Research Papers Published
Professor Geoff Pilkington and his team of specialist researchers are working tirelessly to find new levels of understanding in one of the most complicated and challenging battle-grounds in medicine today: to achieve a full understanding of all types of brain tumour and the methods required to cure them.
Geoff’s knowledge of brain tumours is tremendous and, together with our help and that of our wonderful family of member charities, fundraising groups and supporters across the UK, has built up a formidable team of scientists working at our Centre of Excellence in the University of Portsmouth.
Geoff comments: “The incidence of primary brain tumours has risen at an alarming level over the past few decades and these tumours generally bring with them a very poor prognosis. Indeed the latest statistics show an increasing mortality rate in the UK from brain tumours over the past three decades.
“Although they only rarely metastasise to distant organs, one of the major biological features of this disease is the cellular invasion of the brain itself, often aggressive and damaging, usually life threatening. Brain tumours can, in certain circumstances, affect individuals’ personality. In these cases, if you’re lucky, the changes will be slight, but they can also be profound, leading to completely new character traits. These changes alone can tear families apart.

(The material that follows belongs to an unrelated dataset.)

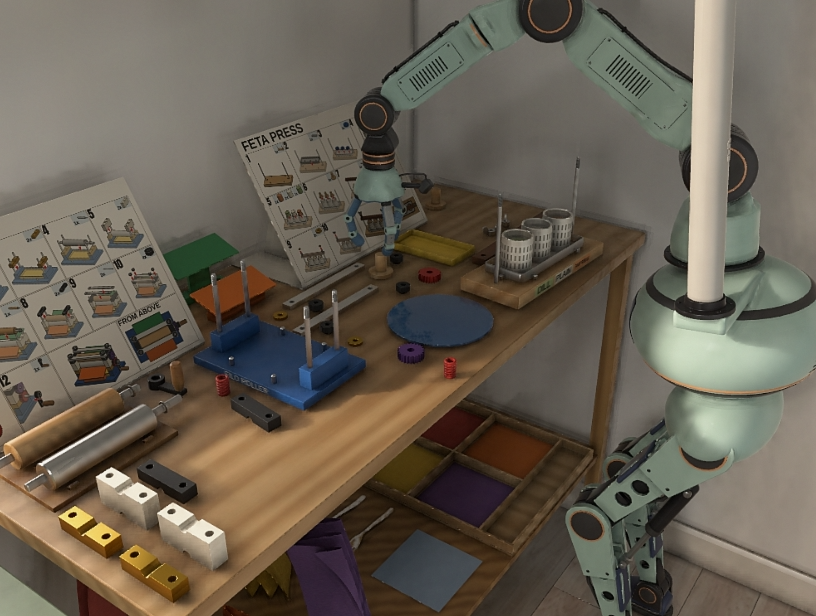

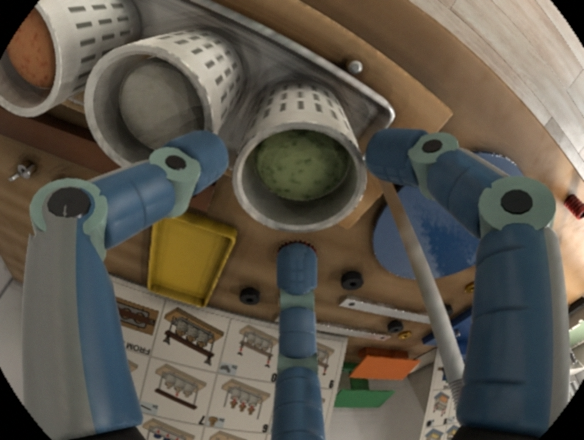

“Through life or death, brain tumours are truly devastating and we’re absolutely committed to finding a cure. That is why the sustainable and continuous long-term funding model adopted by Brain Tumour Research is so important in this fight.”
Here are brief summaries of the latest published results from the team. This is just a snap shot of their work and we will be documenting further progress reports in due course.

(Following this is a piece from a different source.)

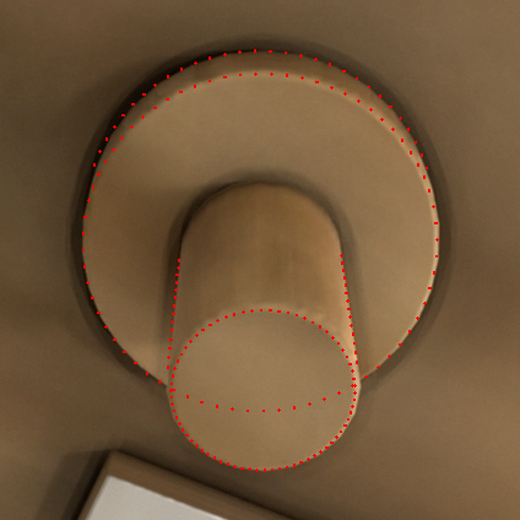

Research paper title: A prominin-1-rich pediatric glioblastoma: biologic behaviour is determined by oxygen tension-modulated CD133 expression but not accompanied by underlying molecular profiles.
What we’ve learnt: This study shows that the protein CD133 is expressed in tumour cells taken from a paediatric glioblastoma. CD133 is also found in other tumours in the body. However, this study shows that CD133 levels can change depending on the conditions cells are grown in and indicate this molecule may influence brain tumour cell behaviour.

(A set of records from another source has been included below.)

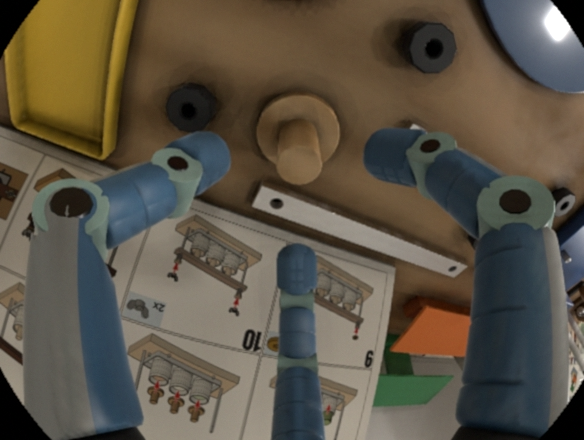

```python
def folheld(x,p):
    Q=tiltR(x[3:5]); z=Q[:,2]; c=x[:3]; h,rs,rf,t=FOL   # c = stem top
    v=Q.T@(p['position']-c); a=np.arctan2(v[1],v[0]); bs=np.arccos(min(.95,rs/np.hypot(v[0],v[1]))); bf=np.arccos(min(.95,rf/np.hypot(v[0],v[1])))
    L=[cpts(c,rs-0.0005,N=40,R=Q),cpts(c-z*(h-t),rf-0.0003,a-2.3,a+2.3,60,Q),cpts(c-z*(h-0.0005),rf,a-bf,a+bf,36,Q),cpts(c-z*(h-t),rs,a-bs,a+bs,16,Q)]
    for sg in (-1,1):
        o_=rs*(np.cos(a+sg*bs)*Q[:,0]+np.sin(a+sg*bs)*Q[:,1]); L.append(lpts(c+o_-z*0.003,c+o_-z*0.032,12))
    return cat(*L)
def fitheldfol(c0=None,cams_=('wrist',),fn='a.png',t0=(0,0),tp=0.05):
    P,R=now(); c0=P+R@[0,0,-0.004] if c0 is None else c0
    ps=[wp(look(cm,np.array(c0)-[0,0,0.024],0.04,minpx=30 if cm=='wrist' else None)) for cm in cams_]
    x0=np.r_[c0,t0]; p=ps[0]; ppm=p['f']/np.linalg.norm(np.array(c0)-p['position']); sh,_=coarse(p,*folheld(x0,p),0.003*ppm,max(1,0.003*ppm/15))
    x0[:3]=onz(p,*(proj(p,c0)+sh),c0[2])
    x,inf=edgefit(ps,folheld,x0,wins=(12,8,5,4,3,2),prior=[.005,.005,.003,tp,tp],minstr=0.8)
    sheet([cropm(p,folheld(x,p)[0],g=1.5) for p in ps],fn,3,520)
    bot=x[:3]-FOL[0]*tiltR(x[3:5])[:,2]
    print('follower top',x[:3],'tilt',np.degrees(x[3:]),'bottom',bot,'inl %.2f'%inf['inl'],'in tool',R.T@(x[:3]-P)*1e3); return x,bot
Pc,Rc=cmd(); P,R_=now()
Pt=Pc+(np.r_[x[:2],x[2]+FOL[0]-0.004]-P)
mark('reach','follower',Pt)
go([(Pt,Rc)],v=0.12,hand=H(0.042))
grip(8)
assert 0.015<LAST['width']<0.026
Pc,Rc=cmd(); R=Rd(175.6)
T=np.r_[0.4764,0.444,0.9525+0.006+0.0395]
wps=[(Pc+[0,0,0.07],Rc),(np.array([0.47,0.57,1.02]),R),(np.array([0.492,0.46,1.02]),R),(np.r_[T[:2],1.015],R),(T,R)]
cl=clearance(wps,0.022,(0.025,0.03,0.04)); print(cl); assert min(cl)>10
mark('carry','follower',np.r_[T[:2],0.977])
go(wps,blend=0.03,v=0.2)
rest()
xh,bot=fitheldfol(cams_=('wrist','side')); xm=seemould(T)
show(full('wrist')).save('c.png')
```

Research paper title: CD133: holy grail of neuro-oncology or promiscuous red herring?
What we’ve Learnt: The protein CD133 is found in brain tumour cells when oxygen levels are low. Low oxygen is common in the middle of tumours, where blood supply is poor, and it is thought that CD133 may allow tumour cells to survive in this situation. Understanding how CD133 works to keep tumour cells alive will help to shed light on functions in context of cancer cell survival and therapeutic resistance.
Research paper title: CD133: glycosylation is enhanced by hypoxia in cultured glioma stem cells.
What we’ve learnt: When tumour cells are starved of oxygen the protein CD133 is activated. This may be a response mechanism to help tumour cells survive when oxygen levels are low. Interfering with CD133 may help to kill tumour cells by stopping them from surviving when oxygen levels are low, such as in the middle of a tumour.
Research paper title: The effect of tricyclic antidepressants on cutaneous melanoma cell lines and primary cell cultures.
What we’ve learnt: Tricyclic antidepressants are a class of drug that is effective in treating a number of tumours. In this case, melanoma (skin cancer) cells were treated with tricyclic antidepressants, including clomipramine, and the results were found to be better than with a currently used melanoma drug. Melanoma carries a higher than average risk of metastasising and spreading to the brain, thus understanding how these drugs work against this type of cancer will be an important step for devising future treatments for the prevention and cure of brain tumours.
Research paper title: The in vitro assessment of alkylglyceryl-functionalized chitosan nanoparticles as permeating vectors for the blood-brain barrier.
What we’ve learnt: Nanoparticles are small particles that can help to carry drugs across the blood-brain barrier so that tumours can be treated more effectively. By attaching various molecules to nanoparticles, drugs can move across the blood-brain barrier more easily. This may lead to more effective treatment of brain tumours.
Research paper title: Receptors for hyaluronic acid (CD44) and poliovirus (CDE155): a combinatorial role in glioma invasion?
What we’ve learnt: Two receptors found on the cell surface of gliomas have been shown to play an important role in tumour invasion in the brain. CD44 and CD155 are likely to be involved in tumour cell movement and invasion. These receptors may be potentially targeted by drugs used to treat tumours and could specifically prevent invasion of tumour cells.